3 Alasan Witan Sulaeman Cocok Lanjutkan Karier di Liga Jepang

Seusai resmi meninggalkan klub Liga Polandia, Lechia Gdansk, Witan Sulaeman dinilai layak untuk melanjutkan kariernya di Liga Jepang.

Memutuskan untuk bergabung ke Liga Jepang menjadi opsi paling mungkin bagi penyerang sayap Timnas Indonesia itu apabila dirinya ingin tetap mendapatkan iklim liga yang kompetitif.

Sebelumnya, pada Selasa (26/7/2022), Lechia Gdansk mengumumkan kedua pemainnya yakni Witan Sulaeman dan Rafal Kobryn telah mengakhiri kontrak dengan klub.
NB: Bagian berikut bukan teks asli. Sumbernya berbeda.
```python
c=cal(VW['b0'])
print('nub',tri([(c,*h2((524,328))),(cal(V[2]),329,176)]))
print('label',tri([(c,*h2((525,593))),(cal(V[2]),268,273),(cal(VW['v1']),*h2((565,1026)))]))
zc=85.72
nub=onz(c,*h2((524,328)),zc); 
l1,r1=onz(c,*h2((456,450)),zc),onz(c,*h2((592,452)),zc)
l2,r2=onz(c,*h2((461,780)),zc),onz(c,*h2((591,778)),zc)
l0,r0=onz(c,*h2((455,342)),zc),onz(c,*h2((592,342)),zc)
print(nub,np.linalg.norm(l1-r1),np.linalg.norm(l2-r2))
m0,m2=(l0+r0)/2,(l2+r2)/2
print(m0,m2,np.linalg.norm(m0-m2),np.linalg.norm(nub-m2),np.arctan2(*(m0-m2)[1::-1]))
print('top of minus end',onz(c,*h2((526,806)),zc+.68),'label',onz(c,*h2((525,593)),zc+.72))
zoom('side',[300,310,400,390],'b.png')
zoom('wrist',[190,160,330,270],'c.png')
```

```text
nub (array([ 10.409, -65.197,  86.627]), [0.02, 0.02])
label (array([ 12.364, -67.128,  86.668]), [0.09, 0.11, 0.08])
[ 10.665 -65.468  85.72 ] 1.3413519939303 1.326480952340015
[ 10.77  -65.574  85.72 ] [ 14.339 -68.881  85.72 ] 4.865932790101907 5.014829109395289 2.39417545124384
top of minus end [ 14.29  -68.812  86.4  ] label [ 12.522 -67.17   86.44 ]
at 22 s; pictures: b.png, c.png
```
“Rafal Kobryn dan Witan Sulaeman mengakhiri kontrak dengan kesepakatan bersama. Kedua pemain ini bebas mencari klub baru,” bunyi pernyataan Lechia Gdansk seperti dikutip dari laman resmi klub.

Witan Sulaeman memutuskan hengkang usai kesulitan menembus tim ini. Diketahui, sejak bergabung pada September 2021, pemain Timnas Indonesia itu belum pernah debut dengan Bialo-Zieloni.

Apabila benar memutuskan untuk merapat ke Liga Jepang, ada sejumlah hal yang mesti dipertimbangkan oleh mantan pemain timnas Indonesia U-19 tersebut.

Berikut sejumlah alasan yang membuat Witan Sulaeman cocok melanjutkan kariernya di Liga Jepang:

1. Liga Jepang Akrab dengan Pemain Asia Tenggara

Liga Jepang menjadi salah satu kompetisi elite di kawasan Asia yang paling akrab menampung pemain-pemain berbakat dari Asia Tenggara.

Sebelumnya sudah ada pemain-pemain asal Thailand seperti Chanatip Songkrasin, Supachok Sarachat, dan Chaowat Veerachat. Itu belum termasuk Dang Van Lam yang berasal dari Vietnam. Mereka bermain di kasta tertinggi, alias J1 League.

Untuk di kasta kedua, alias J2 League, ada lebih banyak pemain asal ASEAN. Mulai dari kakak beradik asal Filipina, Jefferson Tabinas dan Paul Tabinas, dua pemain asal Vietnam, Vu Hong Quan dan Pham Van Luan, serta Sittichok Paso (Thailand) dan Pratama Arhan (Indonesia).

2. Karakter Witan Cocok dengan Liga Jepang

Witan Sulaeman merupakan pemain sayap yang mengandalkan kecepatan dan teknik mengolah bola. Secara postur dan keunggulan fisik, hal ini memang menjadi kekurangannya.

Keunggulan yang dimiliki Witan Sulaeman itu tentu saja sangat cocok dengan karakter Liga Jepang yang tak terlalu mengandalkan adu fisik seperti di Eropa.

Itulah sebabnya, Witan Sulaeman lebih baik melanjutkan kariernya di Liga Jepang alih-alih memutuskan untuk mencari klub di Eropa atau pun berkarier di Liga 1.

3. Memulai di Kasta Kedua sebagai Batu Loncatan

Witan Sulaeman tak harus bergabung dengan klub kasta tertinggi alias J1 League apabila memilih Liga Jepang sebagai pelabuhan barunya.

Sebab, pemain asal Palu ini bisa mengawali kiprahnya terlebih dahulu di kasta kedua, atau J2 League. Sebab, level persaingannya lebih rendah, sehingga ia bisa belajar beradaptasi terlebih dahulu.

Apabila sudah mampu beradaptasi dan bisa mendapat tempat utama di klub J2 League, maka peluang Witan untuk bisa mencari tantangan baru dengan level yang lebih tinggi akan semakin terbuka.

Hal itu bisa mencontoh Asnawi Mangkualam bersama Ansan Greeners di K League 2, atau Pratama Arhan bersama Tokyo Verdy di J2 League.

Kompetisi kasta kedua menjadi alasan yang paling tepat untuk Witan Sulaeman berlabuh di Negeri Samurai agar bisa mendapatkan kompetisi yang berkualitas.